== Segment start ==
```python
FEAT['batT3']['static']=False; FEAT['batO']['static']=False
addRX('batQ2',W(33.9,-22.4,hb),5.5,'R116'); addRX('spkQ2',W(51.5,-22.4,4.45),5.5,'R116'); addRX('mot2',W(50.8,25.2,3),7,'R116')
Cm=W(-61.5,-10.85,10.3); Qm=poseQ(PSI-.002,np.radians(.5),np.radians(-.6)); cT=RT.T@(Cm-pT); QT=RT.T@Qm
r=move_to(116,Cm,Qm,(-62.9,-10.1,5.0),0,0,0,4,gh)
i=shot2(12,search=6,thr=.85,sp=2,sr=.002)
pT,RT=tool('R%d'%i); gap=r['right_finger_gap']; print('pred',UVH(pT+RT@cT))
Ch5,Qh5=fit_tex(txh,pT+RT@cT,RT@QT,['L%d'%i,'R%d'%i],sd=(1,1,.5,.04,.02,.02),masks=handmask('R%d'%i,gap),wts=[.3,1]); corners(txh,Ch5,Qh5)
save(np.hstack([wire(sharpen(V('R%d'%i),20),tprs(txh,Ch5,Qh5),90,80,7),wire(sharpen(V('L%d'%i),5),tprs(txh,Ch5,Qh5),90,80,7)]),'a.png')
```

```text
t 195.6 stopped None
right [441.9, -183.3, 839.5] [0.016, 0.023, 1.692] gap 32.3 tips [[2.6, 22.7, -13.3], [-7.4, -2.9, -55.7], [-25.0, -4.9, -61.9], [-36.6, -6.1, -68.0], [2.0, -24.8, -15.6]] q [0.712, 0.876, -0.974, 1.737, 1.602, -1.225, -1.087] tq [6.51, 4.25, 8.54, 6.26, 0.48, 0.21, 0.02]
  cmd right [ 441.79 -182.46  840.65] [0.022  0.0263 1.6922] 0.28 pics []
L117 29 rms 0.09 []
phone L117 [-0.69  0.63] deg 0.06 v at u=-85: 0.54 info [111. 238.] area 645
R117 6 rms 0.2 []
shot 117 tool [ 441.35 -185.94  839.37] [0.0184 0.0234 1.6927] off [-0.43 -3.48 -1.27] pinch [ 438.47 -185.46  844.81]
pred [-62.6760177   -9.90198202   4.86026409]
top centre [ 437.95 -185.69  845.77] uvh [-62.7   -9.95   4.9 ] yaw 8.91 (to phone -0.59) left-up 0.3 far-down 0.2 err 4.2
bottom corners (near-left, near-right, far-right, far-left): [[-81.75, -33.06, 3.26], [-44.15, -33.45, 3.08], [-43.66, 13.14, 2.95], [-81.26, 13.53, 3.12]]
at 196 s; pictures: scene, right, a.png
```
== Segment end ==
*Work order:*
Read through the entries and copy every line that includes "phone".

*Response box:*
phone L117 [-0.69  0.63] deg 0.06 v at u=-85: 0.54 info [111. 238.] area 645
top centre [ 437.95 -185.69  845.77] uvh [-62.7   -9.95   4.9 ] yaw 8.91 (to phone -0.59) left-up 0.3 far-down 0.2 err 4.2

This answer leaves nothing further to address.